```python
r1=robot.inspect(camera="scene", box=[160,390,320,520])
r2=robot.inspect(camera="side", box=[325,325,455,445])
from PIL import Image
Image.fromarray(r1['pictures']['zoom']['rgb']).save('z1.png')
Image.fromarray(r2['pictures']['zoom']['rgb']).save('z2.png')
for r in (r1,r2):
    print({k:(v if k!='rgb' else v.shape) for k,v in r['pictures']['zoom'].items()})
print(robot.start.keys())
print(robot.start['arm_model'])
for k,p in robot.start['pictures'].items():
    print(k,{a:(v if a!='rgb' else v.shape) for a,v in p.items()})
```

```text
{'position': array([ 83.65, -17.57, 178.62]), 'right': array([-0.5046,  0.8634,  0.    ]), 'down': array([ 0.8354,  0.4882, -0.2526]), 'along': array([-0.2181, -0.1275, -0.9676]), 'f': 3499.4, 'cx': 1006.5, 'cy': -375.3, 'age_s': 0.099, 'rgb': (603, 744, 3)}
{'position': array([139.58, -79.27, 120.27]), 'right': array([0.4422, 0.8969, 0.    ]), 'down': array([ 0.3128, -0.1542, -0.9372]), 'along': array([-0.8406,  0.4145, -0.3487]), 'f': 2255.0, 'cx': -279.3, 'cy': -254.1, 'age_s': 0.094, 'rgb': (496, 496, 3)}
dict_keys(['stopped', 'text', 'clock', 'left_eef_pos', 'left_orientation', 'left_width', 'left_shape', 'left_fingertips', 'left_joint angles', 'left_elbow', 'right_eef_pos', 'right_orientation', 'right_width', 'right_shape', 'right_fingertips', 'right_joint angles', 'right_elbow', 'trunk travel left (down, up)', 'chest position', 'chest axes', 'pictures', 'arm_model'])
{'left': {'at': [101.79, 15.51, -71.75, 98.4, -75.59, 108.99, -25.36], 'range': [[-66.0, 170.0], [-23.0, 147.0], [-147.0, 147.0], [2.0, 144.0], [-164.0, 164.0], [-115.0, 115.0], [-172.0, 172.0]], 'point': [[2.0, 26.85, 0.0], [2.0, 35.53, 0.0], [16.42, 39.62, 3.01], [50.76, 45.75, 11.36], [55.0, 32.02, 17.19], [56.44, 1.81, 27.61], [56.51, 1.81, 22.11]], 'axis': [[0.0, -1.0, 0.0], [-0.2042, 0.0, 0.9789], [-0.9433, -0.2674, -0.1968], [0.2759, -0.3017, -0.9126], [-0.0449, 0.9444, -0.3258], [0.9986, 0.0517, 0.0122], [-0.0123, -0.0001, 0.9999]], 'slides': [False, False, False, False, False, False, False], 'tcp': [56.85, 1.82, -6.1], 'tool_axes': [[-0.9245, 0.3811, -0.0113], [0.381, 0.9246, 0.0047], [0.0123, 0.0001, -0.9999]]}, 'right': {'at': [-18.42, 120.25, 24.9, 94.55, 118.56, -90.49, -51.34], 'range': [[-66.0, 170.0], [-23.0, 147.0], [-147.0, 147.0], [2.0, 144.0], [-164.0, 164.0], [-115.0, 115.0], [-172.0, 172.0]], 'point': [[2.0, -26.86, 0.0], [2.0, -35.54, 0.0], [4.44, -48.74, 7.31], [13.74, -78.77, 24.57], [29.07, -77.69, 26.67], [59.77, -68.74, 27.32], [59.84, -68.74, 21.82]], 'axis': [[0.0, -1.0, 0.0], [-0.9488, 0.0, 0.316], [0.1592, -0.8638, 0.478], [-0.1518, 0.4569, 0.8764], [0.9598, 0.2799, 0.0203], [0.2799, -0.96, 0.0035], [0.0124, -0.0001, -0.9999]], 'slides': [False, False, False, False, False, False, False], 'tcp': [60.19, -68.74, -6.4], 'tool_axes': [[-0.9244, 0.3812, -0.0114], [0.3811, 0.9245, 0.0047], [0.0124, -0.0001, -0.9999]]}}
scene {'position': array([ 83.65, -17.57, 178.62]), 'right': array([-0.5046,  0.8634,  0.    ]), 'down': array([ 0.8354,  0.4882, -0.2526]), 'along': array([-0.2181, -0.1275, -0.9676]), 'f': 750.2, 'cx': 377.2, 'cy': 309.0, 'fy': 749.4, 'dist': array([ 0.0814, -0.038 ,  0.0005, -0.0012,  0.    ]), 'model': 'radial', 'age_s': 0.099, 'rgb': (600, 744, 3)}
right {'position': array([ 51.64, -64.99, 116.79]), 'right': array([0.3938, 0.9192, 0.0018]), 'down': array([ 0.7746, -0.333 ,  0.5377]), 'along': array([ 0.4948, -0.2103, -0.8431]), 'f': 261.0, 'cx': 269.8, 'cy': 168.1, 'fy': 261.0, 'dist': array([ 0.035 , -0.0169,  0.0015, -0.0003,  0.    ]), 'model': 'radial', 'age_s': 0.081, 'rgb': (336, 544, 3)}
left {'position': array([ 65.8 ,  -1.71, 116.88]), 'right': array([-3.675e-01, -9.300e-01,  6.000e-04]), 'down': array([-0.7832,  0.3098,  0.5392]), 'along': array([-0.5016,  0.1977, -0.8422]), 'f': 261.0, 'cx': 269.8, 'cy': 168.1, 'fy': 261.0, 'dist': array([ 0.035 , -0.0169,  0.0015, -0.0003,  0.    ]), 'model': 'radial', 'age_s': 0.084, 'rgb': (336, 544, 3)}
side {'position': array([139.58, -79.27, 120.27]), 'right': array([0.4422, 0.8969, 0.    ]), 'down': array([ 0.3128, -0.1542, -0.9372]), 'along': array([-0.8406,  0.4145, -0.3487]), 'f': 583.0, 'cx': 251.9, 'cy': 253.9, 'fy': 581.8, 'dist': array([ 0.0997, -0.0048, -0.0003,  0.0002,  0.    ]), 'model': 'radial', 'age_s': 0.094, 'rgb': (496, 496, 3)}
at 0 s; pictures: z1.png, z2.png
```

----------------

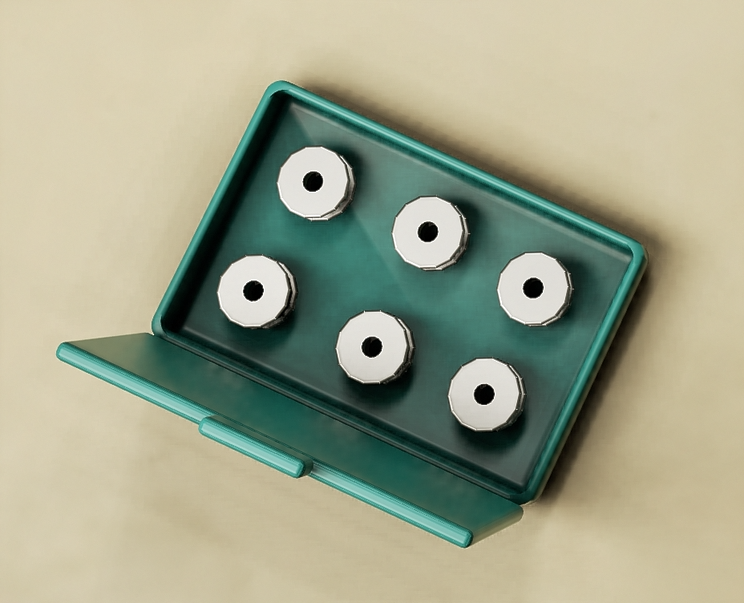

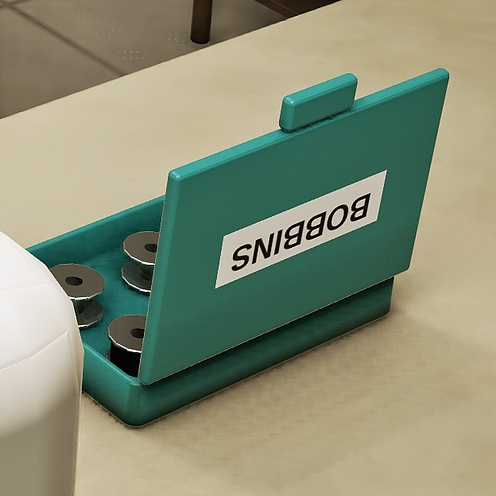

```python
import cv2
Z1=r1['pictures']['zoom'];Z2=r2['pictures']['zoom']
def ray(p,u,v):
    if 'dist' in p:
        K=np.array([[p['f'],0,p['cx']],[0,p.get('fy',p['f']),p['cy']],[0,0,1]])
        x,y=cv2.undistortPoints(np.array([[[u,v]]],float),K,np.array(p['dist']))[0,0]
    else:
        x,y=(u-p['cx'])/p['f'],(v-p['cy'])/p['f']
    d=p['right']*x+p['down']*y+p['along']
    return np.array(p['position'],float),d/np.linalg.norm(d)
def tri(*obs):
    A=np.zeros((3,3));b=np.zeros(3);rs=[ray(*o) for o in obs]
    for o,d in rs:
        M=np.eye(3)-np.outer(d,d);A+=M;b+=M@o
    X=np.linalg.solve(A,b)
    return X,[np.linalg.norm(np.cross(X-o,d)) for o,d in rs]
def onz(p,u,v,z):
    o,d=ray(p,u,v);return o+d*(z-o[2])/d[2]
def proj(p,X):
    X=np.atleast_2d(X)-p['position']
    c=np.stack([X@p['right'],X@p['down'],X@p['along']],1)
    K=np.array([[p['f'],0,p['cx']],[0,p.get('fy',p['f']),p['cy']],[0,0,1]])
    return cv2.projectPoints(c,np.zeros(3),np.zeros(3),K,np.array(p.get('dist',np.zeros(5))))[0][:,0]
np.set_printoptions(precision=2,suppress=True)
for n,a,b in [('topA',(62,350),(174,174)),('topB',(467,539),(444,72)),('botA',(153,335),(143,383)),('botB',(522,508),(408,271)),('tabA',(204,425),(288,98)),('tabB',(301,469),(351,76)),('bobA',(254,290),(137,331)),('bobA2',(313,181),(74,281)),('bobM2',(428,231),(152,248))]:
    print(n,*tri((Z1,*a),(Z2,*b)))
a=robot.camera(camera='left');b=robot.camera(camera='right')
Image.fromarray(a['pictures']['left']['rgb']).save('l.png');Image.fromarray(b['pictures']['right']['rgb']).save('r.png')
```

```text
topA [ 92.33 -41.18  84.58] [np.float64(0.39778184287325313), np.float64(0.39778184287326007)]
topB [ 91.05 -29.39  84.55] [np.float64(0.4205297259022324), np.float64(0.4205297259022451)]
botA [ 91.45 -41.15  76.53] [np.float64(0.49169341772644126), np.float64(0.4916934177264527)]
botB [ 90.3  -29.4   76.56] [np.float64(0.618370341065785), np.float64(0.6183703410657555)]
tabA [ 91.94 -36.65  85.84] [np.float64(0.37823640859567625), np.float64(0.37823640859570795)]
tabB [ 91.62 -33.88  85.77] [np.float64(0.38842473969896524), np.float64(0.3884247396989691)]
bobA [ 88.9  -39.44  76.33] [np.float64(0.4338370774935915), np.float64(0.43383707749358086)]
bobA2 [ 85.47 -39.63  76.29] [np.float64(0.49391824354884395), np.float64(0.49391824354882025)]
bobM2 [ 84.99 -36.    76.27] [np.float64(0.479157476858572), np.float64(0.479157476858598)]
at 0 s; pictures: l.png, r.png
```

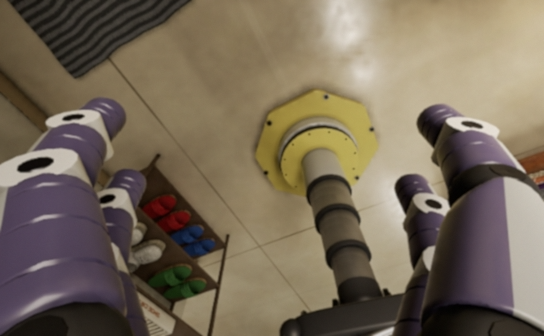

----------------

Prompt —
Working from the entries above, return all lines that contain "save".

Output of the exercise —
Image.fromarray(r1['pictures']['zoom']['rgb']).save('z1.png')
Image.fromarray(r2['pictures']['zoom']['rgb']).save('z2.png')
Image.fromarray(a['pictures']['left']['rgb']).save('l.png');Image.fromarray(b['pictures']['right']['rgb']).save('r.png')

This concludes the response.